На этот раз всё обошлось. Состав набрал скорость, и выстрелы прекратились. Все живы, никто в поезде не ранен, никто не пострадал. Дорога до назначенного места по времени должна была занять около четырёх часов. Перед глазами стояла апокалиптичная картина: больные и хрипящие люди, отстрелявшиеся и садящиеся прямо на заиндевевший пол, курили одну сигарету на четверых; ржавчина во всех углах… в одном из них кто-то блевал желчью; всё это расплывалось в пару, исходящем из теплых ртов, и сигаретном дыму… дыму сожжённого пороха. Токарев достал тетрадь, завёрнутую в целлофан, и карандаш из вещмешка.

«Седьмое июня, – писал он, – первая запись. Благополучно добрался до назначенной станции, нахожусь в локомотиве и направляюсь в сторону назначенного места, во Владимир… Я принимаю непосредственное участие в этом хаосе и разрушении уже неполных четыре года – почти с того момента, как всё это началось. Время писать мемуары.
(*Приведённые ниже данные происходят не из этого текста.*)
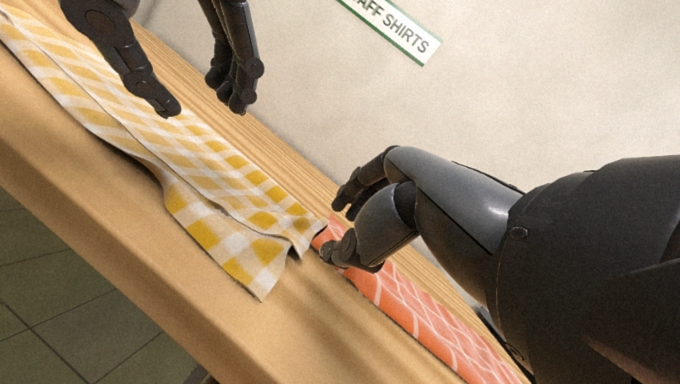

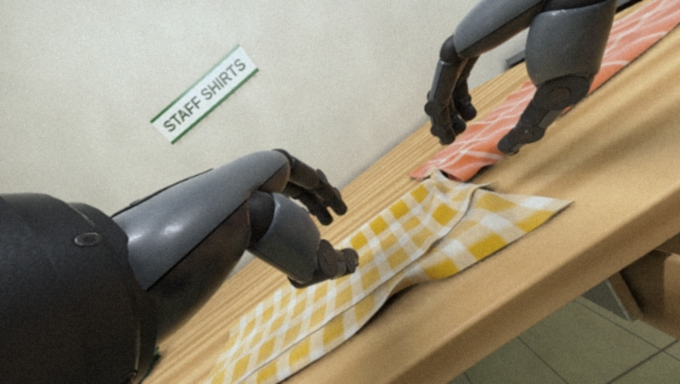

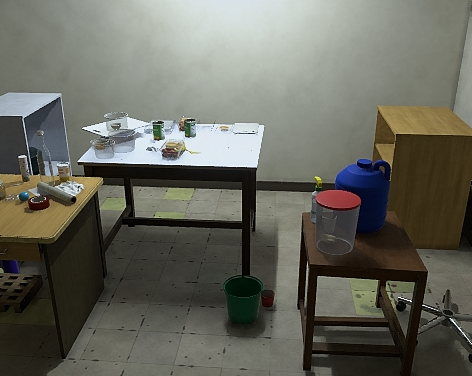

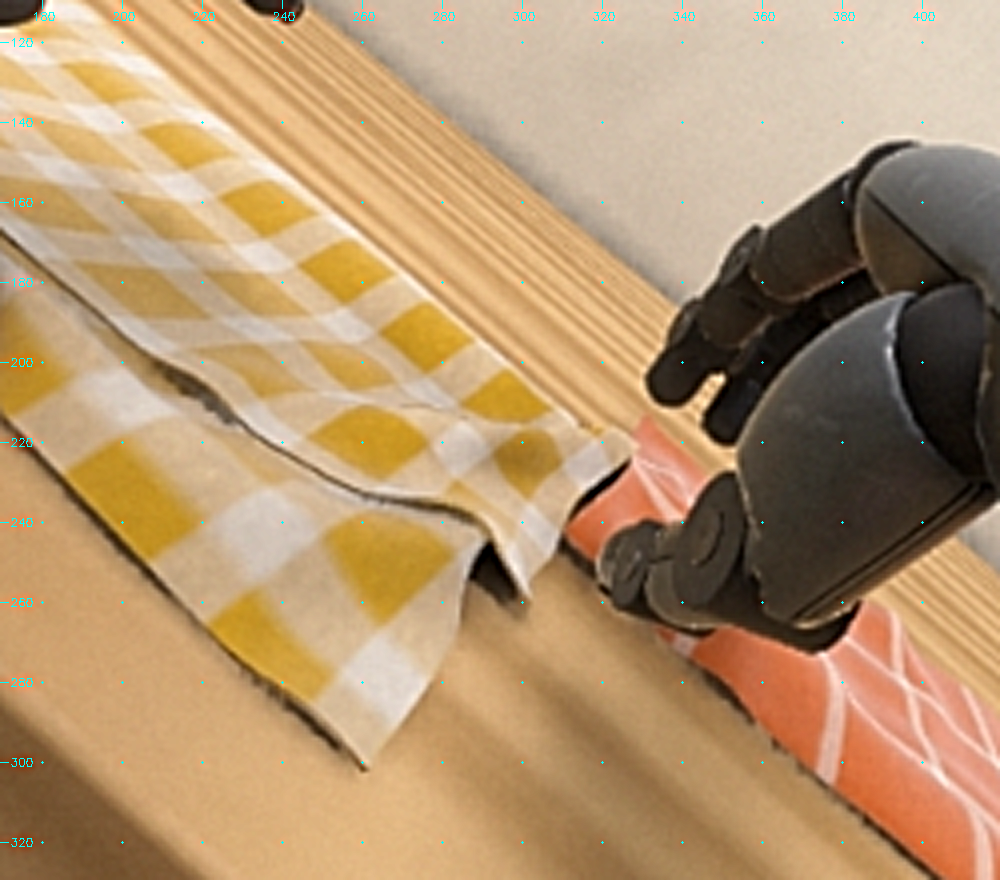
Честно говоря, момент, когда всё это началось на самом деле, определить невозможно. Всё произошло как бы спонтанно и стихийно. По документам, никакой войны объявлено не было ни в одной из стран мира, так что официально Мир живёт и прогрессирует по сей день. На самом деле всё началось ещё задолго до нашего пришествия на эту убогую планету – в древности; когда возникли первые государства, научно-технический прогресс и экономика… потом – мануфактуры, заводы… позже – телевизоры, радио, Интернет и информационная война. Всё то, что мы имеем сейчас – всего лишь следствие многовекового развития – тупик. Куда бы ты ни шёл – в конечном счёте, упрёшься в тупик. Возможно, и была какая-нибудь узенькая тропка, и если бы человечество шло по ней, нам бы не пришлось сейчас делать то, что мы делаем. Но даже если она и была, то, скорее всего, была кому-то экономически невыгодна.

Это послание тебе, приятель, ты унаследуешь планету.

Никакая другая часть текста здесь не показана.